Impulsvortrag III. Systemische Therapie, Evidenzbasierung und das deutsche Gesundheitssystem
Kirsten von Sydow
Abstract
Systemische Therapie ist (ST) nachweislich wirksam bei der Behandlung von affektiven, Angst-, Ess-, dissozialen, Substanzstörungen, Schizophrenie und bei somatischen Krankheiten – sowohl bei Erwachsenen, als auch bei Kindern und Jugendlichen. Auf diesem Hintergrund wurde die ST vom Wissenschaftlichen Beirat Psychotherapie (WBP) wissenschaftlich anerkannt (was es überhaupt erst erlaubt hat ambulante systemische Psychotherapie zu praktizieren, zu beforschen und Approbationsausbildungen anzubieten). Derzeit wird die sozialrechtliche Anerkennung vom Gemeinsamen Bundesausschuss (GBA) und dem Institut für Qualität und Wirtschaftlichkeit im Gesundheitswesen geprüft. In beiden Prüfprozessen ist die Orientierung an klaren theoretischen Vorgaben und das Vorhandensein von empirischen Wirksamkeitsbelege zentral, besonders durch randomisierte kontrollierte Studien (RCT) zu unterschiedlichen Störungsbildern.
Doch die deutschen Systemiker stehen diesen Entwicklungen ambivalent gegenüber, manche freuen sich – andere lehnen eine stärkere Orientierung von systemischer Praxis und Lehre an Forschung, Diagnostik und eine stärkere Anbindung der systemischen Aus- und Weiterbildung an Hochschulen vehement ab. Gleichzeitig befindet sich das ganze Psychotherapie-Ausbildungs-System in Deutschland in einem fundamentalen Wandel an dem sich nur sehr wenige systemische Therapeuten/Wissenschaftler aktiv beteiligen.

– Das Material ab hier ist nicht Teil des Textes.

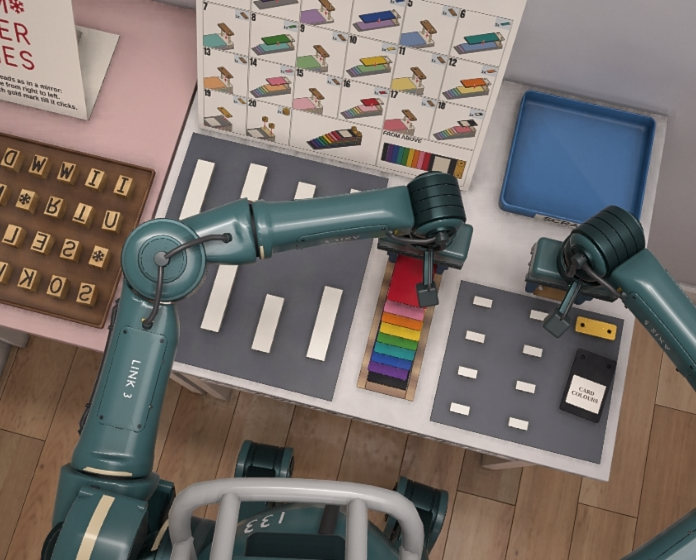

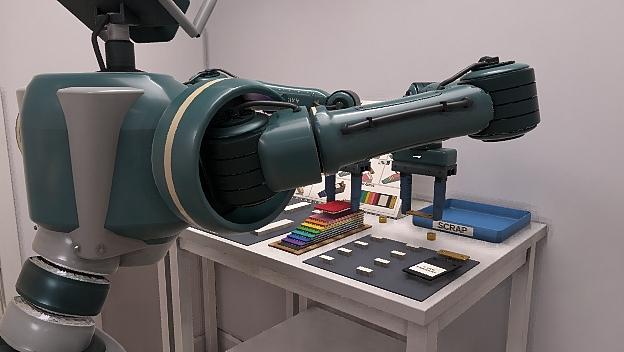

Als Wissenschaftlerin und Therapeutin mit nicht nur systemischem Hintergrund bin ich naturgemäß Vertreterin der forschungsfreundlichen Fraktion und möchte darlegen, was die ST gewinnen kann durch eine stärkere Anbindung an Grundlagen- und Wirksamkeitsforschung, dass Diagnostik neben Nachteilen auch Vorteile haben kann und welche Risiken eine forschungsferne systemische Praxis und Ausbildung in sich trägt. Ich hoffe, dass der Vortrag zu einer lebhaften Diskussion anregt!